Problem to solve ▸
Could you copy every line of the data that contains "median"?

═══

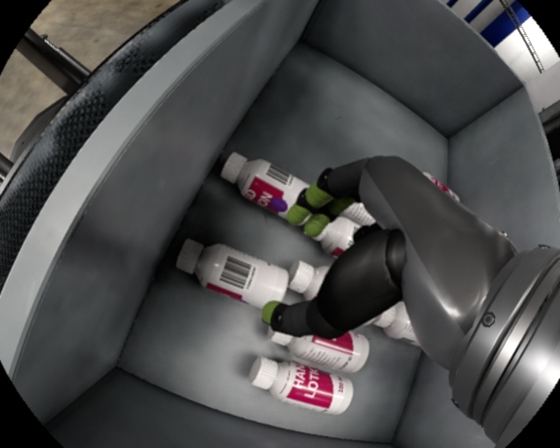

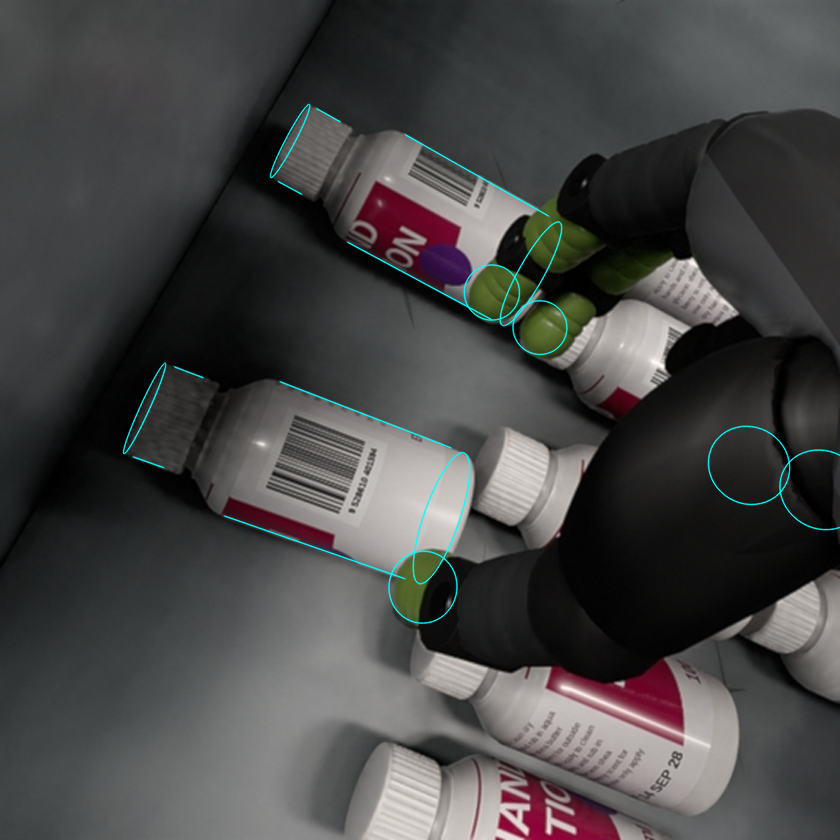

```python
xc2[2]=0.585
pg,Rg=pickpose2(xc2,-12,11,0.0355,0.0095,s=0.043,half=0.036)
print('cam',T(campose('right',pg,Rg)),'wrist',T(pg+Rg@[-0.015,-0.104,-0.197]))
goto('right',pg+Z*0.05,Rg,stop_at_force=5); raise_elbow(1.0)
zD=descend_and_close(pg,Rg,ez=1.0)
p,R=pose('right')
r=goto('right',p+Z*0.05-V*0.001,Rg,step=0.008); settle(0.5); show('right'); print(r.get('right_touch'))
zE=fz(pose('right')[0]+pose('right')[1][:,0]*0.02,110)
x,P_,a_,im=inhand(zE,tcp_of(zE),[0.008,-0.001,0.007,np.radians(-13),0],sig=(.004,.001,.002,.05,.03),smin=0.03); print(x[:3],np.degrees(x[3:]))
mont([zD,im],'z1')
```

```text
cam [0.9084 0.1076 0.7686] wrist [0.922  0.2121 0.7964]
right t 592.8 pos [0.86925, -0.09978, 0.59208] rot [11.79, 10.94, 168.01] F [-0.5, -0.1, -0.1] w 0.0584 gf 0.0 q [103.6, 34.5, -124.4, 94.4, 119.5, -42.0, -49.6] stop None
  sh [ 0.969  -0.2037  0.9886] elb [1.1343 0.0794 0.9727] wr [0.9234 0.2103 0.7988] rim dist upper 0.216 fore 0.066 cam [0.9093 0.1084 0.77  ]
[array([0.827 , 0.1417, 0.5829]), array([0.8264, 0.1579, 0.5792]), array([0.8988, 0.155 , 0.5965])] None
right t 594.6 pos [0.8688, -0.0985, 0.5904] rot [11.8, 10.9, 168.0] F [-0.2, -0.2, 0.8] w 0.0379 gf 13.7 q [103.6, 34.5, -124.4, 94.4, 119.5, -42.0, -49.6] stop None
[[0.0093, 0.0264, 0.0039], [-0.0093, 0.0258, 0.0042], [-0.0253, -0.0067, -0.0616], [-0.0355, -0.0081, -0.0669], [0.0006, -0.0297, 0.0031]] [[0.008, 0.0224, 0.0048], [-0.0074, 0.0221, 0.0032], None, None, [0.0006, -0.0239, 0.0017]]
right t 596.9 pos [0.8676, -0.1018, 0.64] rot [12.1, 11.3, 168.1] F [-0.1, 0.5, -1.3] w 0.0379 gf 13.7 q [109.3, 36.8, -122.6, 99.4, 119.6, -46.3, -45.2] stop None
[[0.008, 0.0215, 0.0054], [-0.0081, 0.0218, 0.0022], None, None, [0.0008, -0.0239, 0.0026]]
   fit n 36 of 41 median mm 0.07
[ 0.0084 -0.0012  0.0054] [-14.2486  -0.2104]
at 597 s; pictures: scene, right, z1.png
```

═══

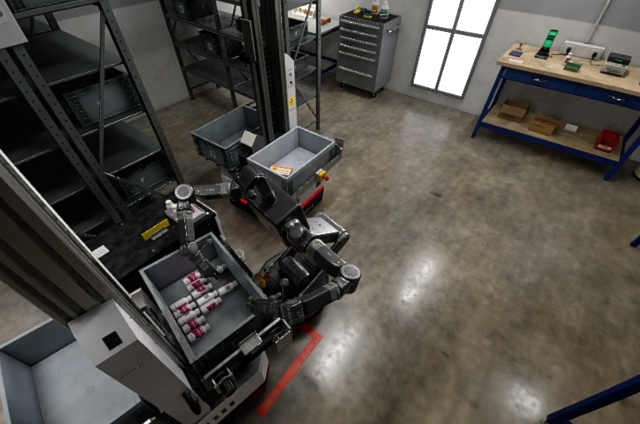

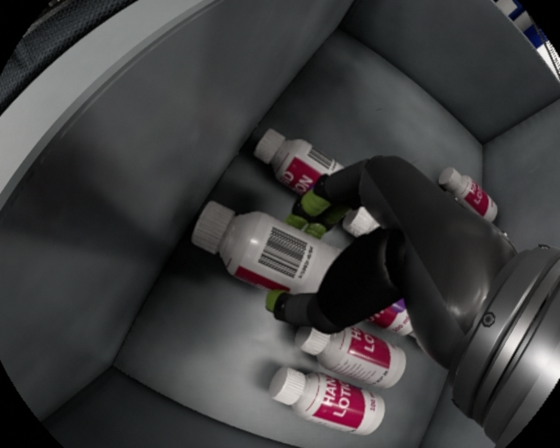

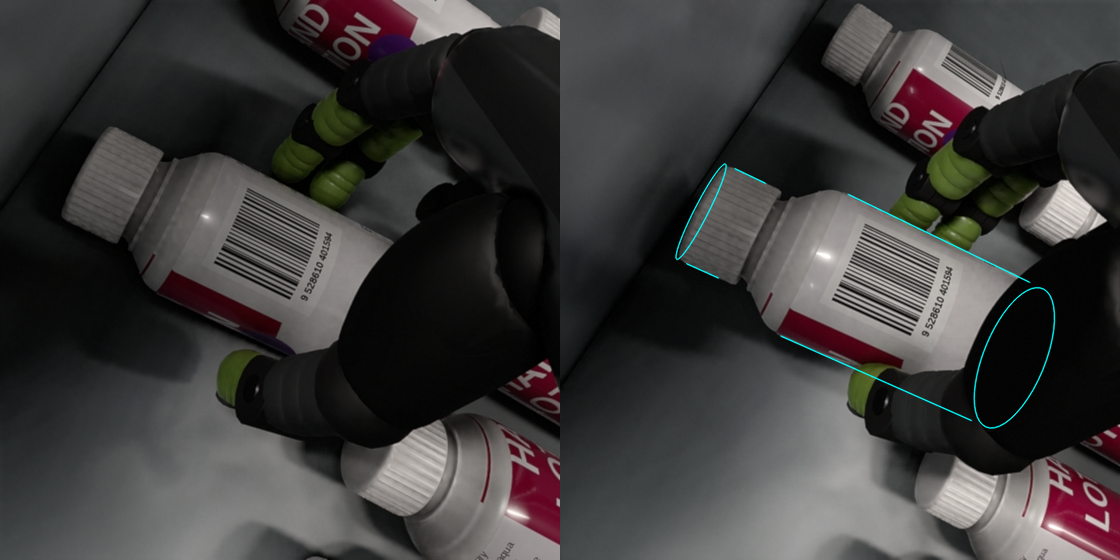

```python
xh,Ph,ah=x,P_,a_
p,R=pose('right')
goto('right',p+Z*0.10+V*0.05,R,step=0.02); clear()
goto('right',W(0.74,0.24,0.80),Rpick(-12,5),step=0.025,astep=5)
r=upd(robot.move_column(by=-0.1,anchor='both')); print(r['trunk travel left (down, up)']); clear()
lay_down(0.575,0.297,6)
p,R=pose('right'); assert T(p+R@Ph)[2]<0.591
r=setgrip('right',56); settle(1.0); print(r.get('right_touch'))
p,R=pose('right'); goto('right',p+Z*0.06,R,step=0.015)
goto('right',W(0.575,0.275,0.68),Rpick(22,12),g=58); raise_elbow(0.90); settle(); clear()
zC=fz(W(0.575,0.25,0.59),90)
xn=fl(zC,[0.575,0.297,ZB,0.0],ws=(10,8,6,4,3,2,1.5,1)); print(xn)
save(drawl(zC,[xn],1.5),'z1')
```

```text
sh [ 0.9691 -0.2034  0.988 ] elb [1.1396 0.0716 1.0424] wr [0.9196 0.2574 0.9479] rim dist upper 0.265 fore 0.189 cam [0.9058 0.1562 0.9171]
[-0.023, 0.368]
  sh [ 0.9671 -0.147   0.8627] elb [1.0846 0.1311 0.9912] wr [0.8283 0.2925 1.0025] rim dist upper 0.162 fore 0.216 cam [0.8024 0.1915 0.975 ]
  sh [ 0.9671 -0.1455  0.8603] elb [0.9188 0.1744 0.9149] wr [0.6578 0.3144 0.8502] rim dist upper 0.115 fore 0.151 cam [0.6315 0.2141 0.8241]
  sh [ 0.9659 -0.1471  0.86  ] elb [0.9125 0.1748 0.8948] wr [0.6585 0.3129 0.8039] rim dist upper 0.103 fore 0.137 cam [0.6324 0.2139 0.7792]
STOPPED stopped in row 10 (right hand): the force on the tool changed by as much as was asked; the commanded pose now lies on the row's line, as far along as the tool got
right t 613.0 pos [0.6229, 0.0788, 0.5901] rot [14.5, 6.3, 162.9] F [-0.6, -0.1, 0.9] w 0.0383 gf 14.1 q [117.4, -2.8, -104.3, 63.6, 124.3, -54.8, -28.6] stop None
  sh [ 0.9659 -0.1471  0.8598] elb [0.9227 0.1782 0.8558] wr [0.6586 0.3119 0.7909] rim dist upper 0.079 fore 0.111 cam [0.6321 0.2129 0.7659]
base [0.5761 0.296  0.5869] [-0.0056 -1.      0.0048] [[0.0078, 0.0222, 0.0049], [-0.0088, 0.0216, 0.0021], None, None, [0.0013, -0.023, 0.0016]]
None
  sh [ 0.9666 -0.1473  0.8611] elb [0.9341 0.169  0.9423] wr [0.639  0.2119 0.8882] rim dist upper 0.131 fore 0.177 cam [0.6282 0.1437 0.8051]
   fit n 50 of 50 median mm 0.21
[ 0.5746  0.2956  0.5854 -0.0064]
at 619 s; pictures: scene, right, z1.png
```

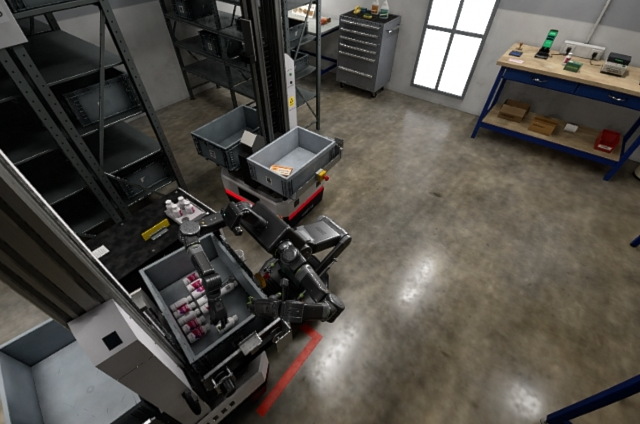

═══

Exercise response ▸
   fit n 36 of 41 median mm 0.07
   fit n 50 of 50 median mm 0.21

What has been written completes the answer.